TUTORIAL

Why Your Pour-Over Tastes Bitter (And How the Bloom Phase Fixes It)

If your hand-poured coffee tastes ashy or harsh, the fix probably isn't your beans — it's the 30 seconds you're skipping at the start.

Hot water blooming over fresh coffee grounds in a V60 dripper

You buy good beans, you weigh your dose, you grind on a decent burr — and the cup still tastes like burnt cardboard. Before
you blame the roast, look at the first thirty seconds of your pour. The bloom phase is the single most under-rated control in
pour-over coffee, and most beginners either skip it, rush it, or drown it.

This guide is short on theory and long on what to actually do.

What the bloom actually is

Fresh coffee is full of trapped CO₂ — a byproduct of roasting that keeps escaping for two to three weeks after the bag is
opened. When hot water first contacts those grounds, the CO₂ rushes out as a visible foam dome. While that gas is venting, the
water cannot fully wet the grounds. Anything you pour during that window slides over the surface, channels around the dry
pockets, and pulls only the most soluble (read: bitter) compounds.

The bloom is the pause that lets the gas escape so the rest of your pour can extract evenly.

Why skipping it tastes bitter

Without a bloom, three things go wrong at once:

1. Channeling. Water finds the path of least resistance through dry, gas-pocketed grounds and rips through the same channels
for the rest of the brew.
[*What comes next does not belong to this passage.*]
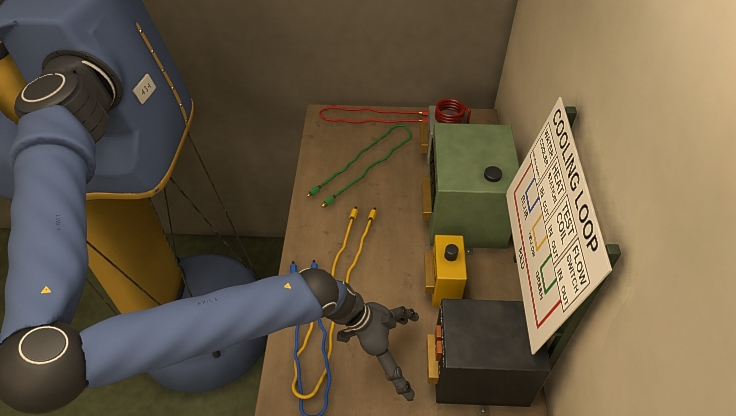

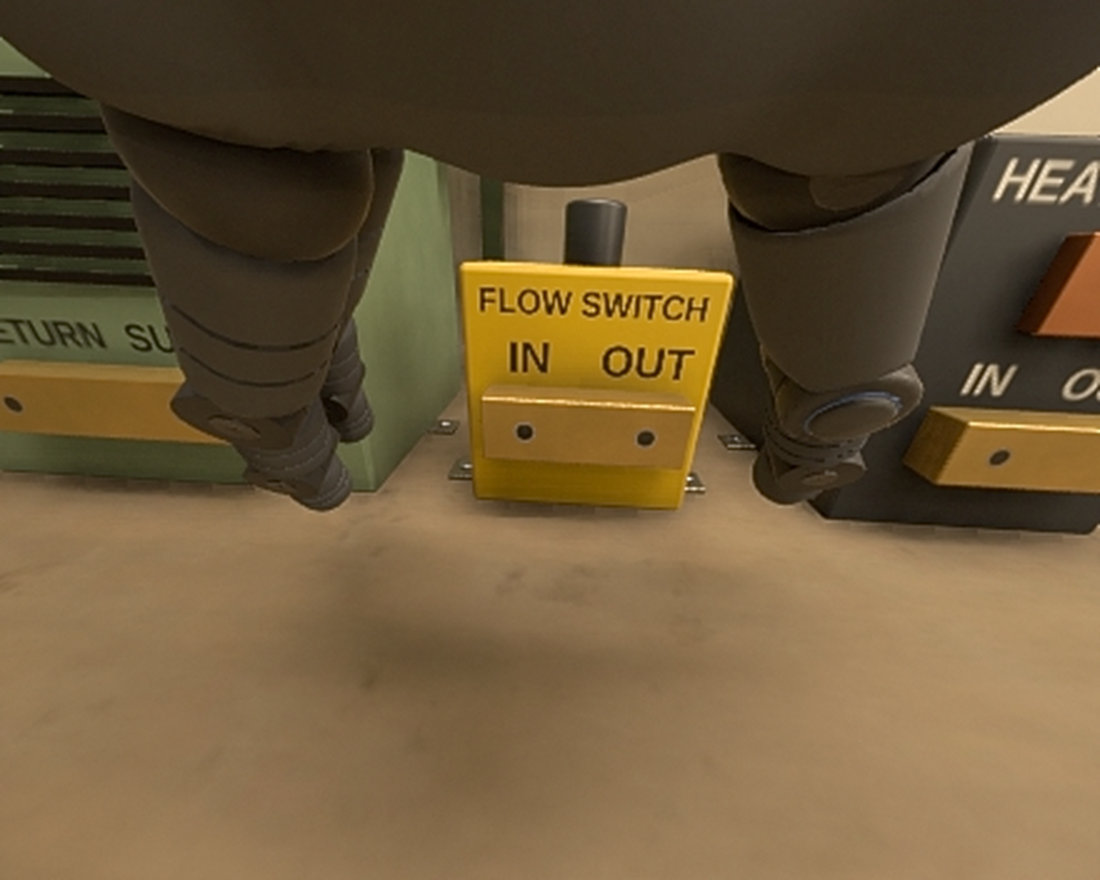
The grounds along those channels over-extract; the rest under-extract. You taste the over-extracted
ones — they're loud.
2. Uneven saturation. Some grounds get five seconds of contact, others get fifty. The fast ones contribute sour and grassy
notes; the slow ones contribute the harsh, ashy bitterness you're trying to avoid.
3. Trapped acidity, lost sweetness. The compounds responsible for sweetness and body extract slowly and need full saturation
early. Skip the bloom and you back-load extraction, which means more bitter, less sweet.
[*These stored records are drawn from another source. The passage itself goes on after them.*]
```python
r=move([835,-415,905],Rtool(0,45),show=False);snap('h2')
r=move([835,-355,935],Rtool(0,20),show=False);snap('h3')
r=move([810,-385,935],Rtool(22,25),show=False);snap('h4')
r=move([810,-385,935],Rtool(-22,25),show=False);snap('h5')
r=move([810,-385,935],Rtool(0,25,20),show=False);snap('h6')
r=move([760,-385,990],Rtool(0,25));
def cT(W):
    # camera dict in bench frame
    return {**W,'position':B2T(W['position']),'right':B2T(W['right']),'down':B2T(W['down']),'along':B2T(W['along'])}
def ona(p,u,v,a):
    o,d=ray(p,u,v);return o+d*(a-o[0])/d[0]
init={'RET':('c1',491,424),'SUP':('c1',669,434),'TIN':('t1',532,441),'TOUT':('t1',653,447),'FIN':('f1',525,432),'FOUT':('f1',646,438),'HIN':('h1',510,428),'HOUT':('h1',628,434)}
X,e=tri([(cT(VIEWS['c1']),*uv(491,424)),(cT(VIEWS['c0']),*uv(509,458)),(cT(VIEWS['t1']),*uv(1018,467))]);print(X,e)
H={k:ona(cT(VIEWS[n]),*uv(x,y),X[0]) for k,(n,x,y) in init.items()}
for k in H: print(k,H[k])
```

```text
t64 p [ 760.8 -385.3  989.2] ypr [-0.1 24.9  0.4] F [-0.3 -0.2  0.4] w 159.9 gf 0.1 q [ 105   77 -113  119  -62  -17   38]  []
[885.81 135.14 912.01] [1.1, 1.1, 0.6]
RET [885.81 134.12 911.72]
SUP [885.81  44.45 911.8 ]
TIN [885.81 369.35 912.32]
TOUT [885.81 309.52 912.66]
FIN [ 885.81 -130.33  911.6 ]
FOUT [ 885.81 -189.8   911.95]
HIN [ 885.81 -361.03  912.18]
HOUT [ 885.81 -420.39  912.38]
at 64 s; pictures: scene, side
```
Close-up of coffee dome rising during the bloom phase
Close-up of coffee dome rising during the bloom phase

How long should the bloom be?

The honest answer is: it depends on the beans, but 30 seconds is a safe default and a good number to start measuring against.
If your beans are very fresh (under a week off-roast), push to 40–45 seconds — the dome will still be rising at 30. If they're
three or four weeks old, 25 seconds is enough; there's not much CO₂ left to vent.

Watch the dome, not the clock. The bloom is "done" when the surface stops actively rising and starts to flatten or crack. That
is the cue to start your main pour. A timer is a guide, not a referee.

The bloom recipe (works for any dripper)

Coffee : water for the bloom should be 1 : 2 by weight. So for an 18 g dose:

1. Tare your scale with the dripper, filter, and grounds on it.
2. Pour 36 g of water in a slow spiral from the centre outward, just enough to saturate every ground. Don't drown them — you
want a wet bed, not a swamp.
3. Give the dripper a single firm tap on the counter to settle the bed and burst surface bubbles.
4. Wait. The dome rises, peaks, and starts to settle. That's your signal.
5. Begin the main pour at the 30-second mark (or whenever the dome flattens — whichever comes first).

If you want one less thing to think about while you're doing the rest of the brew, https://bloom-timer.com/ does this with one
tap.

Three signs you're nailing the bloom

- Dome shape, not a puddle. You'll see a smooth, rounded mound of foam, not a shiny flat surface. A puddle means too much
water, too fast.
- Even colour across the bed. Spots of lighter brown mean dry pockets. Re-pour next time with smaller, slower spirals.
- Audible hiss for a few seconds. That's CO₂ doing exactly what it's supposed to do.

What this won't fix

If your grind is way off, your water is bad, or your beans are stale, the bloom can only do so much. A good bloom is a
multiplier on a decent setup — not a rescue mission. But of all the variables in pour-over, it's the cheapest one to dial in:
zero new gear, thirty seconds of patience, immediately better coffee.

Try it on your next brew. Skip everything else you were about to change.